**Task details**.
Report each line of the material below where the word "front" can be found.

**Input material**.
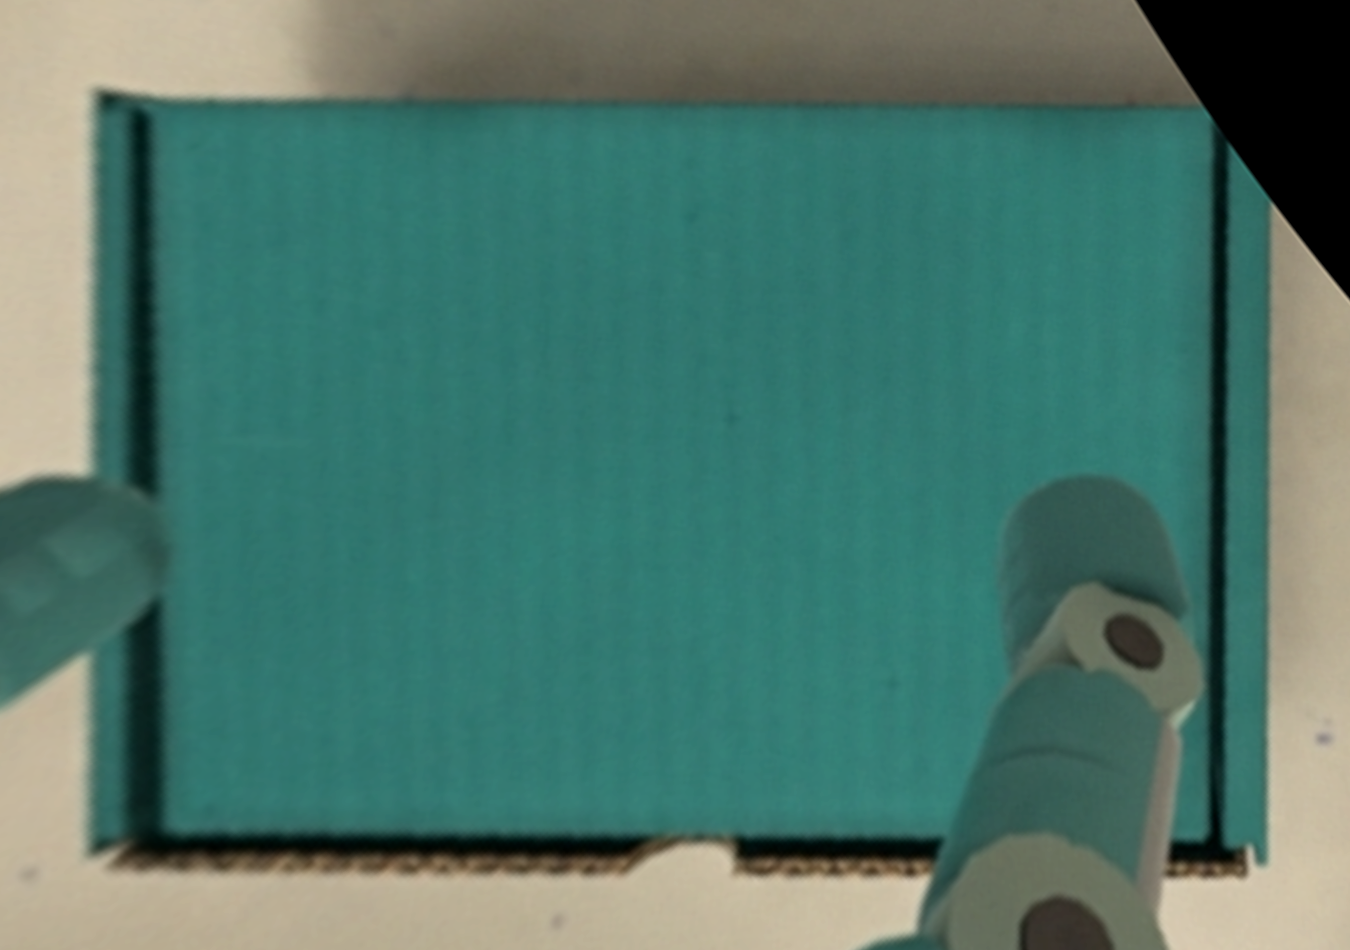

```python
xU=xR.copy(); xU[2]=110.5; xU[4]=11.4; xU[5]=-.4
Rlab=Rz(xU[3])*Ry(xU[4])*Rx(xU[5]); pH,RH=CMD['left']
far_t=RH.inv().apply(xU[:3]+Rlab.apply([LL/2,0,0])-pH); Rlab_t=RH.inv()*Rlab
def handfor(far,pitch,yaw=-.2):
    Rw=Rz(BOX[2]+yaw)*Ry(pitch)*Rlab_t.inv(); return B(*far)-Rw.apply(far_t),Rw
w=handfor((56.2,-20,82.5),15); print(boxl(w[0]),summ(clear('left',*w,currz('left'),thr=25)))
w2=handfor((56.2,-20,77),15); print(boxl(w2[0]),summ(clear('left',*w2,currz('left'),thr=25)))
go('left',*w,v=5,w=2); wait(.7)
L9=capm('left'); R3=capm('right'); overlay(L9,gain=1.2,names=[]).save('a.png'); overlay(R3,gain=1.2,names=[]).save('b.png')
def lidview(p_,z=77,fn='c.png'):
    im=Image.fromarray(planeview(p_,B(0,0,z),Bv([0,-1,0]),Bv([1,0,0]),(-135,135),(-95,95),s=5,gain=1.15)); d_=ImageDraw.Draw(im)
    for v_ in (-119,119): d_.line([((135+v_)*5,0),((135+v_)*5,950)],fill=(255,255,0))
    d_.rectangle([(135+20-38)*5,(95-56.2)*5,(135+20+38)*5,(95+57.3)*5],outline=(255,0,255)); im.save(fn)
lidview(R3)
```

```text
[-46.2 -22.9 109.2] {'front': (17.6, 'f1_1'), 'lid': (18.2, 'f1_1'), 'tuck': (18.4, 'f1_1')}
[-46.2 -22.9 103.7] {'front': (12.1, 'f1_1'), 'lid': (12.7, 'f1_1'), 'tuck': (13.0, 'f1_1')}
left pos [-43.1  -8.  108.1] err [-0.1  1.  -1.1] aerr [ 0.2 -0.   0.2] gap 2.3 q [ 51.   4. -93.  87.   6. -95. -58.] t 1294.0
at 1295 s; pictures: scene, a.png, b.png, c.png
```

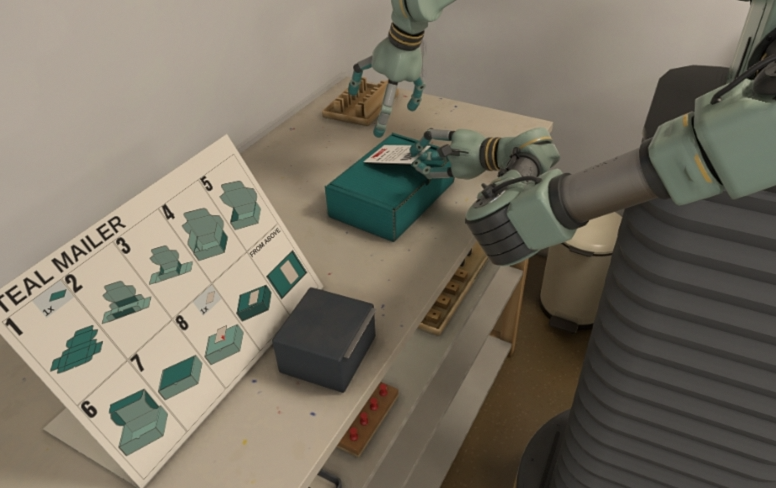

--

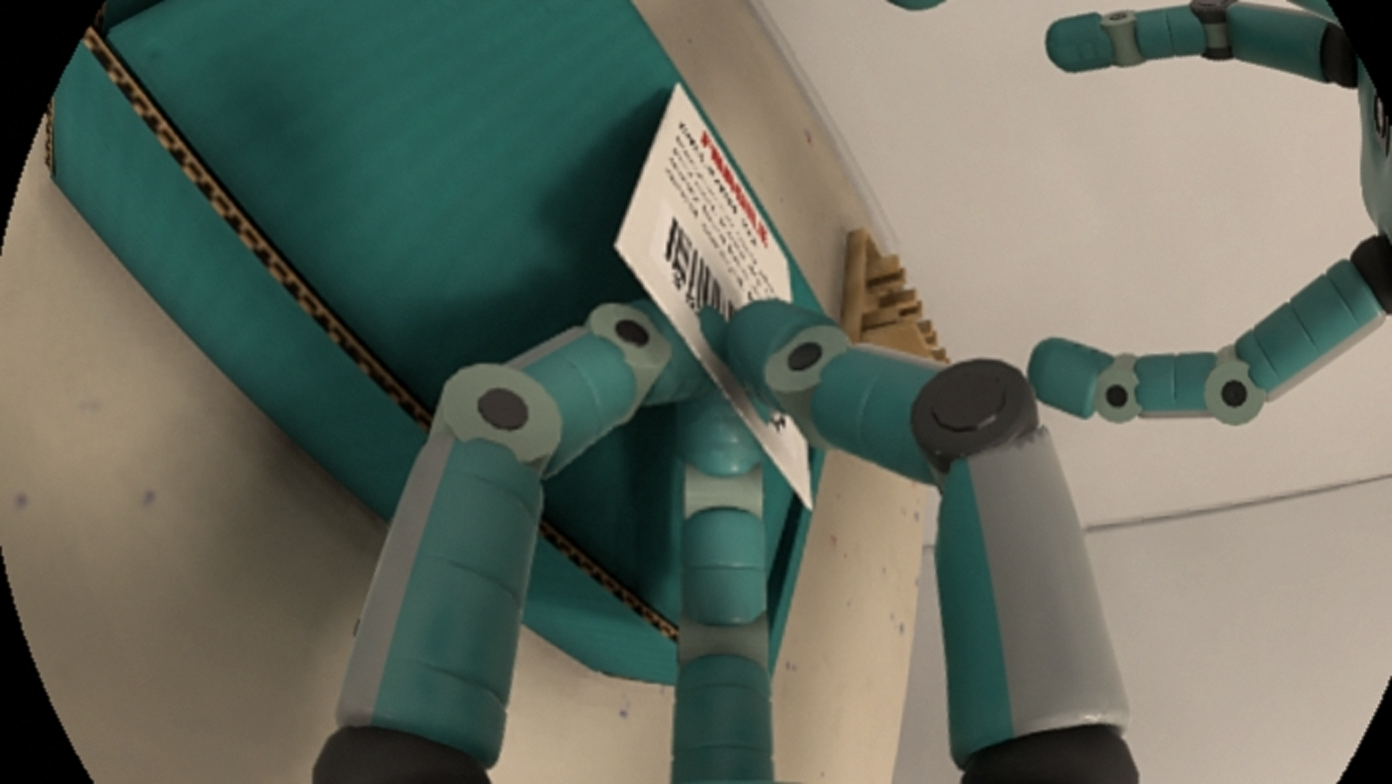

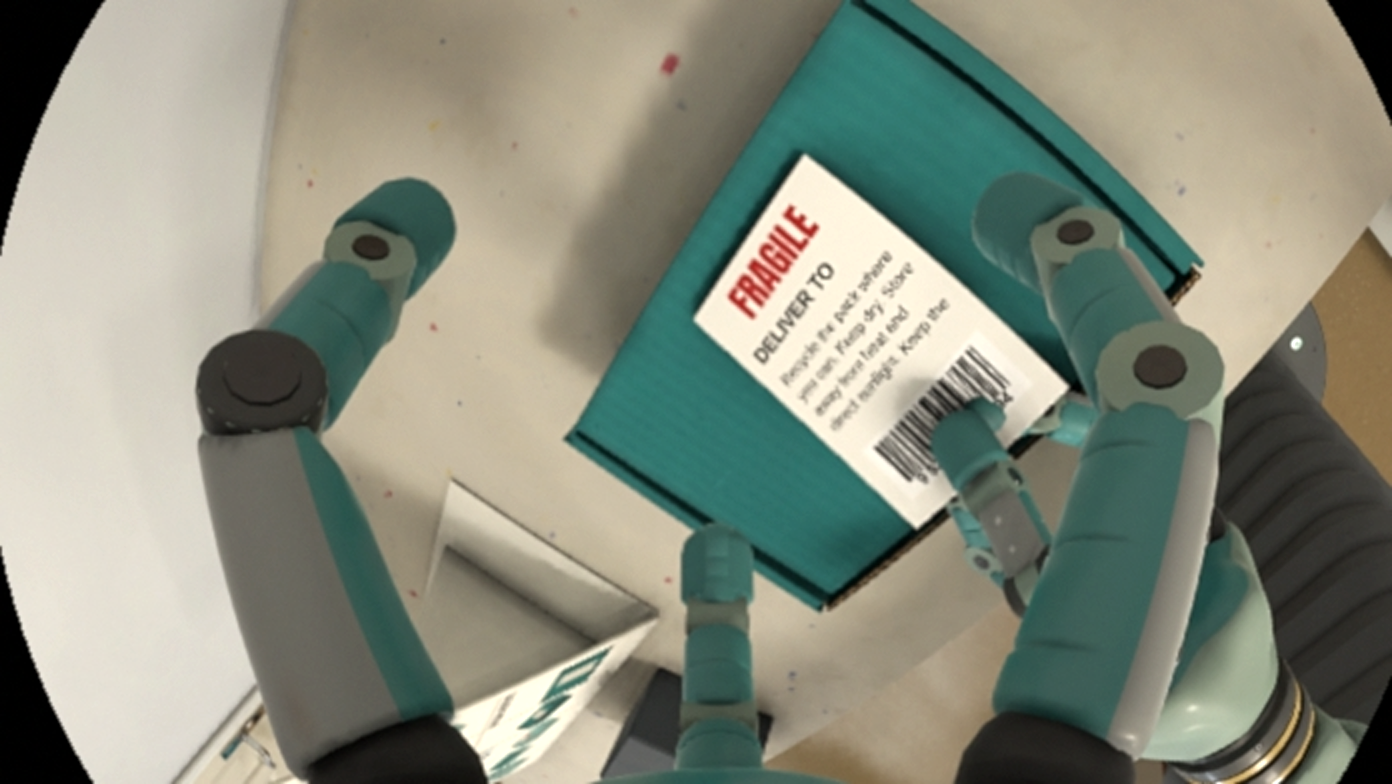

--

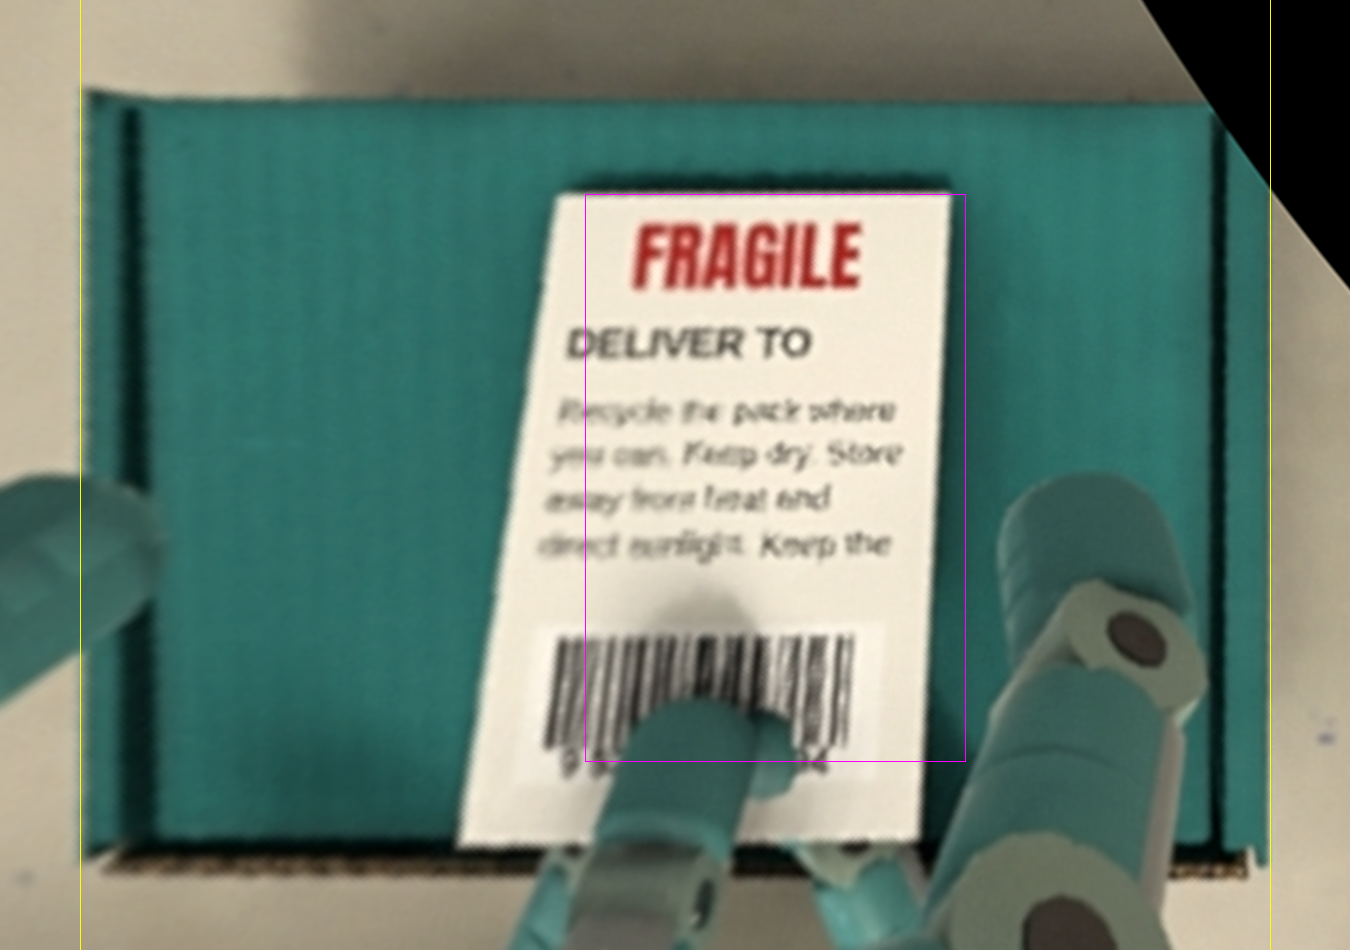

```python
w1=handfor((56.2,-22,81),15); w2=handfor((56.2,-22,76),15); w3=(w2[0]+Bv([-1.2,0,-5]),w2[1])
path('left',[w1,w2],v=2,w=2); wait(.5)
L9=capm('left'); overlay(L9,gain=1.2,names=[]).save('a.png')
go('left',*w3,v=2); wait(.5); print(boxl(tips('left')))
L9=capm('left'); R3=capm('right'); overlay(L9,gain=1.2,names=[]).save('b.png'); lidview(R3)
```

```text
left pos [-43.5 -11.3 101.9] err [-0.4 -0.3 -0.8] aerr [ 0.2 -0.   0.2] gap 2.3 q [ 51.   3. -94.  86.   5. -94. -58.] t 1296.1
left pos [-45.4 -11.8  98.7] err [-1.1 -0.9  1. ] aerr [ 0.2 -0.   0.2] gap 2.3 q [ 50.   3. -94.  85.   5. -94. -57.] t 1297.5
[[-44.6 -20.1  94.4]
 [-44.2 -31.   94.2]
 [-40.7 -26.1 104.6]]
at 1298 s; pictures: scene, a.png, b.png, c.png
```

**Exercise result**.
[-46.2 -22.9 109.2] {'front': (17.6, 'f1_1'), 'lid': (18.2, 'f1_1'), 'tuck': (18.4, 'f1_1')}
[-46.2 -22.9 103.7] {'front': (12.1, 'f1_1'), 'lid': (12.7, 'f1_1'), 'tuck': (13.0, 'f1_1')}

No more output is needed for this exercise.